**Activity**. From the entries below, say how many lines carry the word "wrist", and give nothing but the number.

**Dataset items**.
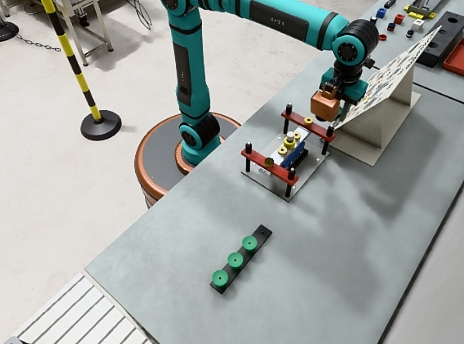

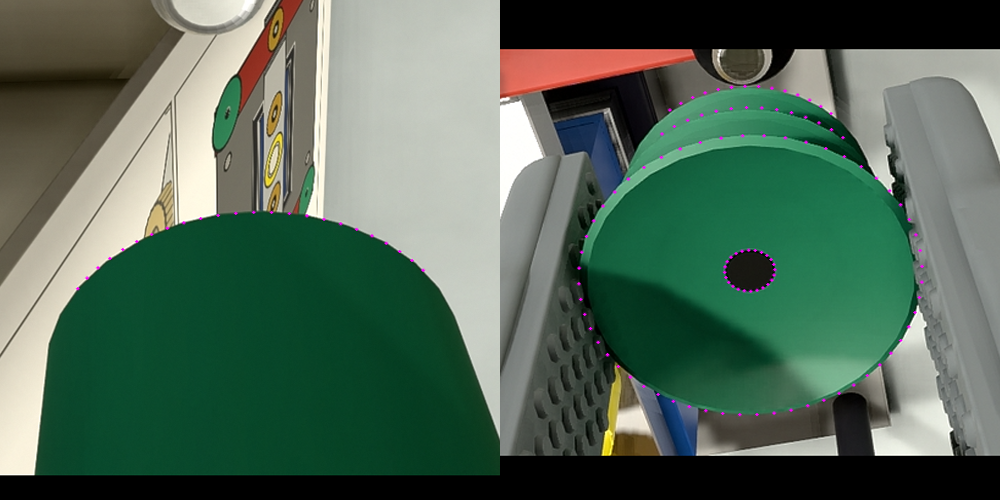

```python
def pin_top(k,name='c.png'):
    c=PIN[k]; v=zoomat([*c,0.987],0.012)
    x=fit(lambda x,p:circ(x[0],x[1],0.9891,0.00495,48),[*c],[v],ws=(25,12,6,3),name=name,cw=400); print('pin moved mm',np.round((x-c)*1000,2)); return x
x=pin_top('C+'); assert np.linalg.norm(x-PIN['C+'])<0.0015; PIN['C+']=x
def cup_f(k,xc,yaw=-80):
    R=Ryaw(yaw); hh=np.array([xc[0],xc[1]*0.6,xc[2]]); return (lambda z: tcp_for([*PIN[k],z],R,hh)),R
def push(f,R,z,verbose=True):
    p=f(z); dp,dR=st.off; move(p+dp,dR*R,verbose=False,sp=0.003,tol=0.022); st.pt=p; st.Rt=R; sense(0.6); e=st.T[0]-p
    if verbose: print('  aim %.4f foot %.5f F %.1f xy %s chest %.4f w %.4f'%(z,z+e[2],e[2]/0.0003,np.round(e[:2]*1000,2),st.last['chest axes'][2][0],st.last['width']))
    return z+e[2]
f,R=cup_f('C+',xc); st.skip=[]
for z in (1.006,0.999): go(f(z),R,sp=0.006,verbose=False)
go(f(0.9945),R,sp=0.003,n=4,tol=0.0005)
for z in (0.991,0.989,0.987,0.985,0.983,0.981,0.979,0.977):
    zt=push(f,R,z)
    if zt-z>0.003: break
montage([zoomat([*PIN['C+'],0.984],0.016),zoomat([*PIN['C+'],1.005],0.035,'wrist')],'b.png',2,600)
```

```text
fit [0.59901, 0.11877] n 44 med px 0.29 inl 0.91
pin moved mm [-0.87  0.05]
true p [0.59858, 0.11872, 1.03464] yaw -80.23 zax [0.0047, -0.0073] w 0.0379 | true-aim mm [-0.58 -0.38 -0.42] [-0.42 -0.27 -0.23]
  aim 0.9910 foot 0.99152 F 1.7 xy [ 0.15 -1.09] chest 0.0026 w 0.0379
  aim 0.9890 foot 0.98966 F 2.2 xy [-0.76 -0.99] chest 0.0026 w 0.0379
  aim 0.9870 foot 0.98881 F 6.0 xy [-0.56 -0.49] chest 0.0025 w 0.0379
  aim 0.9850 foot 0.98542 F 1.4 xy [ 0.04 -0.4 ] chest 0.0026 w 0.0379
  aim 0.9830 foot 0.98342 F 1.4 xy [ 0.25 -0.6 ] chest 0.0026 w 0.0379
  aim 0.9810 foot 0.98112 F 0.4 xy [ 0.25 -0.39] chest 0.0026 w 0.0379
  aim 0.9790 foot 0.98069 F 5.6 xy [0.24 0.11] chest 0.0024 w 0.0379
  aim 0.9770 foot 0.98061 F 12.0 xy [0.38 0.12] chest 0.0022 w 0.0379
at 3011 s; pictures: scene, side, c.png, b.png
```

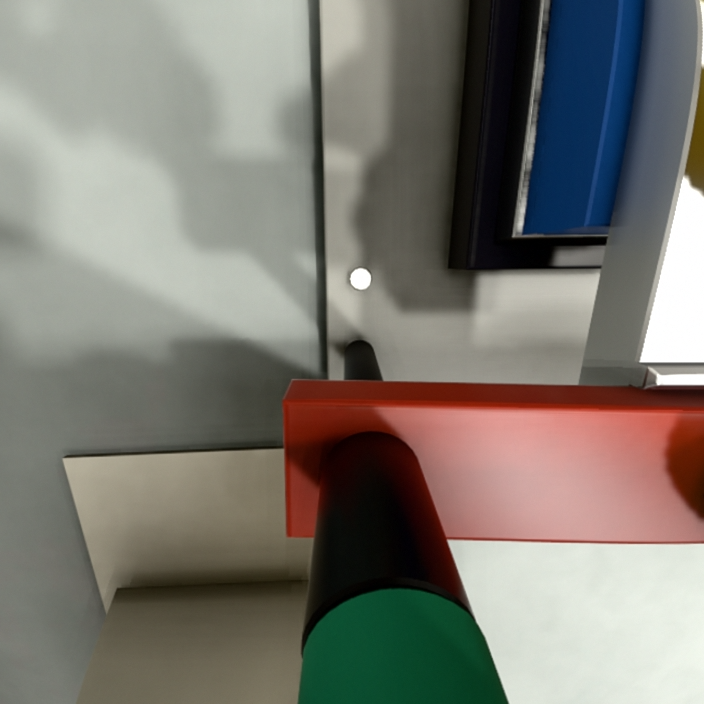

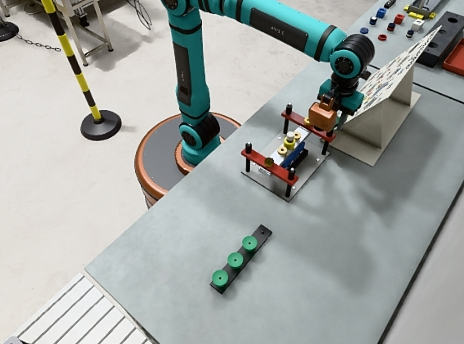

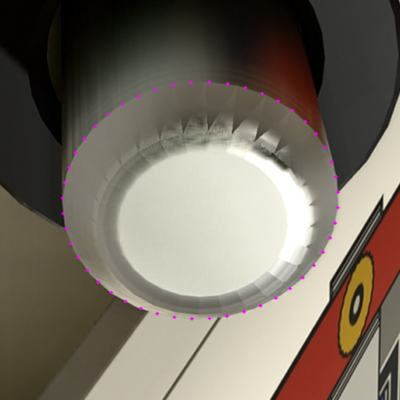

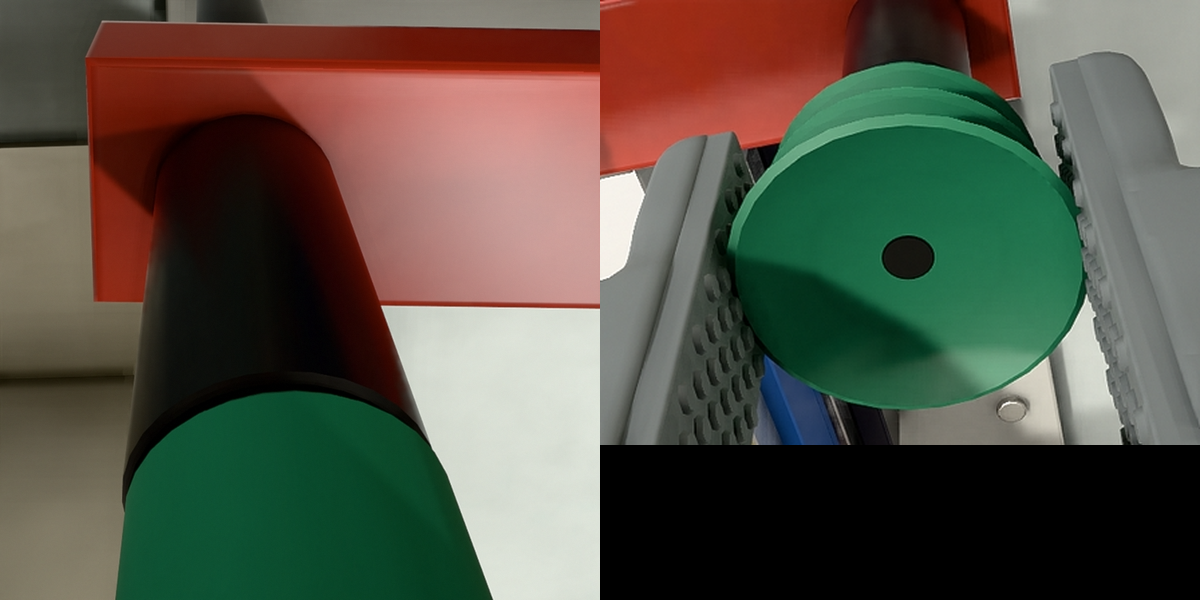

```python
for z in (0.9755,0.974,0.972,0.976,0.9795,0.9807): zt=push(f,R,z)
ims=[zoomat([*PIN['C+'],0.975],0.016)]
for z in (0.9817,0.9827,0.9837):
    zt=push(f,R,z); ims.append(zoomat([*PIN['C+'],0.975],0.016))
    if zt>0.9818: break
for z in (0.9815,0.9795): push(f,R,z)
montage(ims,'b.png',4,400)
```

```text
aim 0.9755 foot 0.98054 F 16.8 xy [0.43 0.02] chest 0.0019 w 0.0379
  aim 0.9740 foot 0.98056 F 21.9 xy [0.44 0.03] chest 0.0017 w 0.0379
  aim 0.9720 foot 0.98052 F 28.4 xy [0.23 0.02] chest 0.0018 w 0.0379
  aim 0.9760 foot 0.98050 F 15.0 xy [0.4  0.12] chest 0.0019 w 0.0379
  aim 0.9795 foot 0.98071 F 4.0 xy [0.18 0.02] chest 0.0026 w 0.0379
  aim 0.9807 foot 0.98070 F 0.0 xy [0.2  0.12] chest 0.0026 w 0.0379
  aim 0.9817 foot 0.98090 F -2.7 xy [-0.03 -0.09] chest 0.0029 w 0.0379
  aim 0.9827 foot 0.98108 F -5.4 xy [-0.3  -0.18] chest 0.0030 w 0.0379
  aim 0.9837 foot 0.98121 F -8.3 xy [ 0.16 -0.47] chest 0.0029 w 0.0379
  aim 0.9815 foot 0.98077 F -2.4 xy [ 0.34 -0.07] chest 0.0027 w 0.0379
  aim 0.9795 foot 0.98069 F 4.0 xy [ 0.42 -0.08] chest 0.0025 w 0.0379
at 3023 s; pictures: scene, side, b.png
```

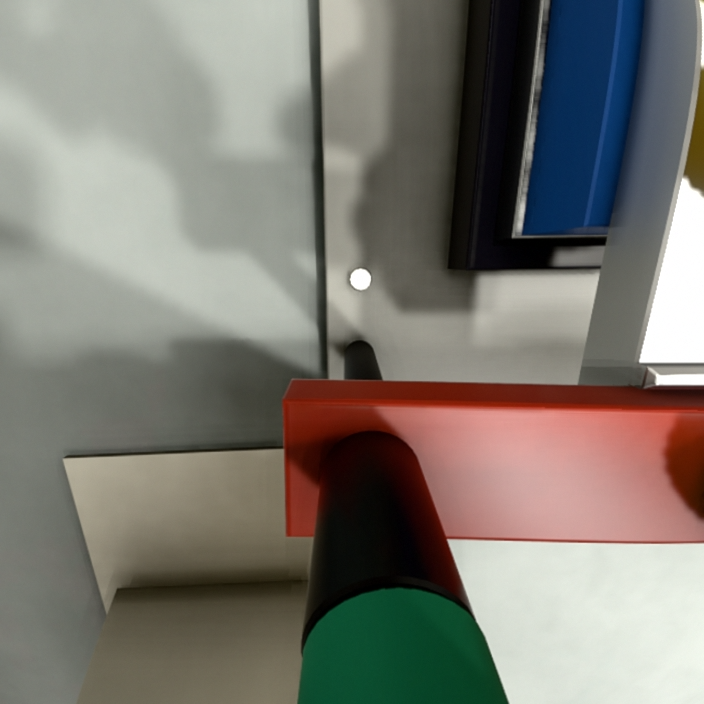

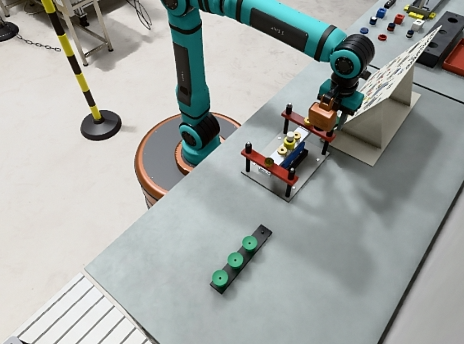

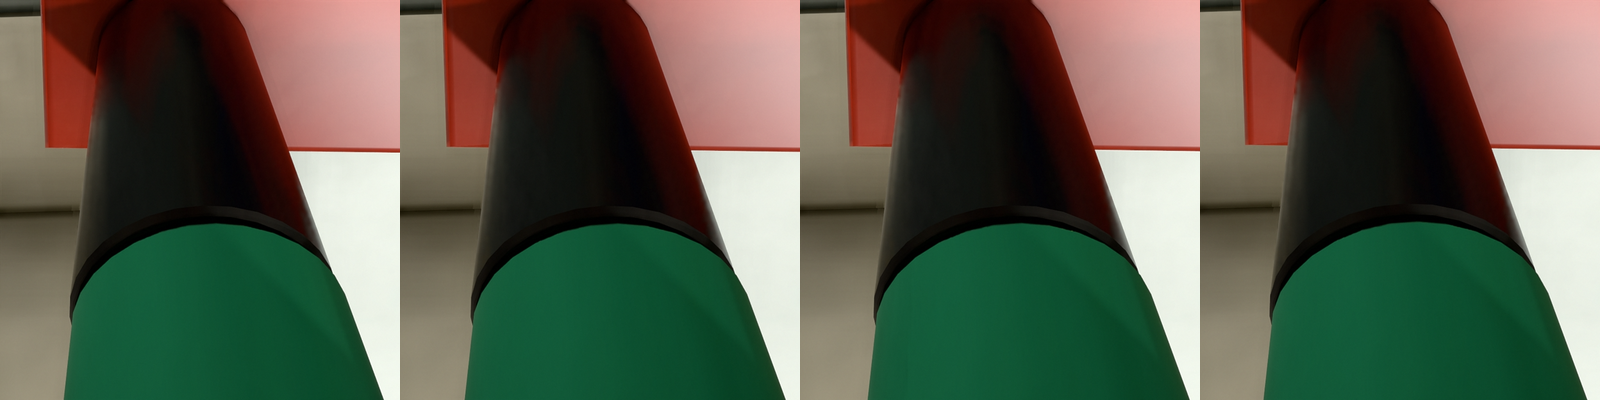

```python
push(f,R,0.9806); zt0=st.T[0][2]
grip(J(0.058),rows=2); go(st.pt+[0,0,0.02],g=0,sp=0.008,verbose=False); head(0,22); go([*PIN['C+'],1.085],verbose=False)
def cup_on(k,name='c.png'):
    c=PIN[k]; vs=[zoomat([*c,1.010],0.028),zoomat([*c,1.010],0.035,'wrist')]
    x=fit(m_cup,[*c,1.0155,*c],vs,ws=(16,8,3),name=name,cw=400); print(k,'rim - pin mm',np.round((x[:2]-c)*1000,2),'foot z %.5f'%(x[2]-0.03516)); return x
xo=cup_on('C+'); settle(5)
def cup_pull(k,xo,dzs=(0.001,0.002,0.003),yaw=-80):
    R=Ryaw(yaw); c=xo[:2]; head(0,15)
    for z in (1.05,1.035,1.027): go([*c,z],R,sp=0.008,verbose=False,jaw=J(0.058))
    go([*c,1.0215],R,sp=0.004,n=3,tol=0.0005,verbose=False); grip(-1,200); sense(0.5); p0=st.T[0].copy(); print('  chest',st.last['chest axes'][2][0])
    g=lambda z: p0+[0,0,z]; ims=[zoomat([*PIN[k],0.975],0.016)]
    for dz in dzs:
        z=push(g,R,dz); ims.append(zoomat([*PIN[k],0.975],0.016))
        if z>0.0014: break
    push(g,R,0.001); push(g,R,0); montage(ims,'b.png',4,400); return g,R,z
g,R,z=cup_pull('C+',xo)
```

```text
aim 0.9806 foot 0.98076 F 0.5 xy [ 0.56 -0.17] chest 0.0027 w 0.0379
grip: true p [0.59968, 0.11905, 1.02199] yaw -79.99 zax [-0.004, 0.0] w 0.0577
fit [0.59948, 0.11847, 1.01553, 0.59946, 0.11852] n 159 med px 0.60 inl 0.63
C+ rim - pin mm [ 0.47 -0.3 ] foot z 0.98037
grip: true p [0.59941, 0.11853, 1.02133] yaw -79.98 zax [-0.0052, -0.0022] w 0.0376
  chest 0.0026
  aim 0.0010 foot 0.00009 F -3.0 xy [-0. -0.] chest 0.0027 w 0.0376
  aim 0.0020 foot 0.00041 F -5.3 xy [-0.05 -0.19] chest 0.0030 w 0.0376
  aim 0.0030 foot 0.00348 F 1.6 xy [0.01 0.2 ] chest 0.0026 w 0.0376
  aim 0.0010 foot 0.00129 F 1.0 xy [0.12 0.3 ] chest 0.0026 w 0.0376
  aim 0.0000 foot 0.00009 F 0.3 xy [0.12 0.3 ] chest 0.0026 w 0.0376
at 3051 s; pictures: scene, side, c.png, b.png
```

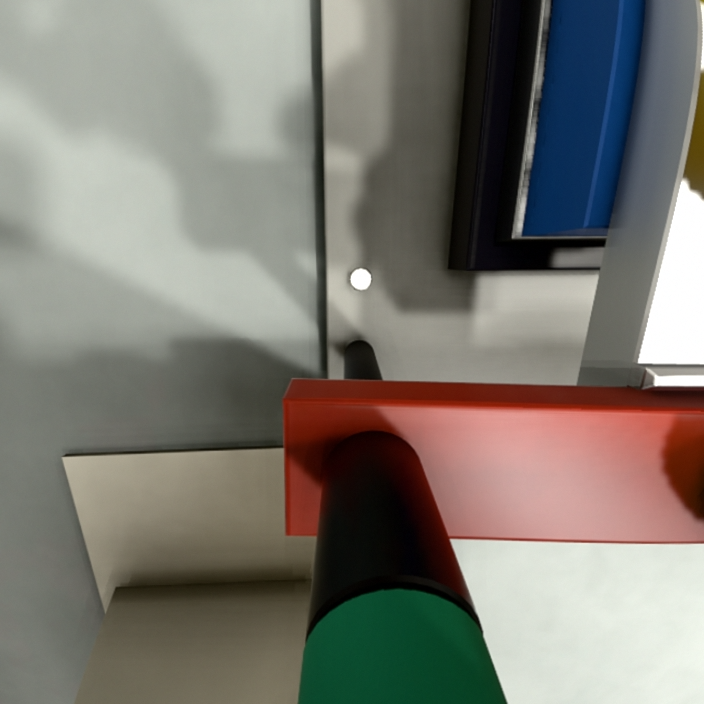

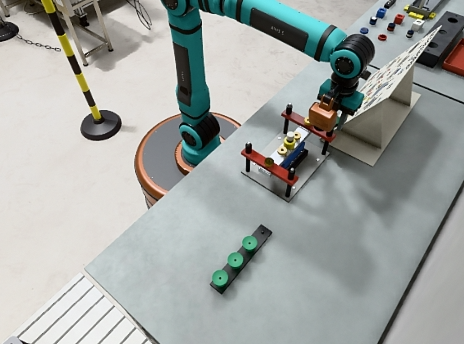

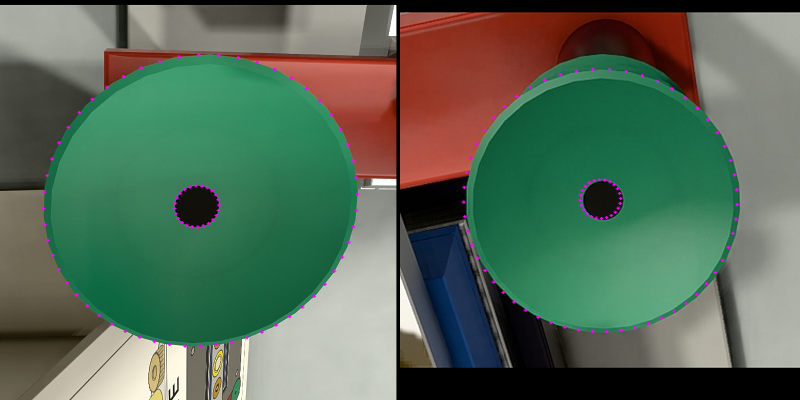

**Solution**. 2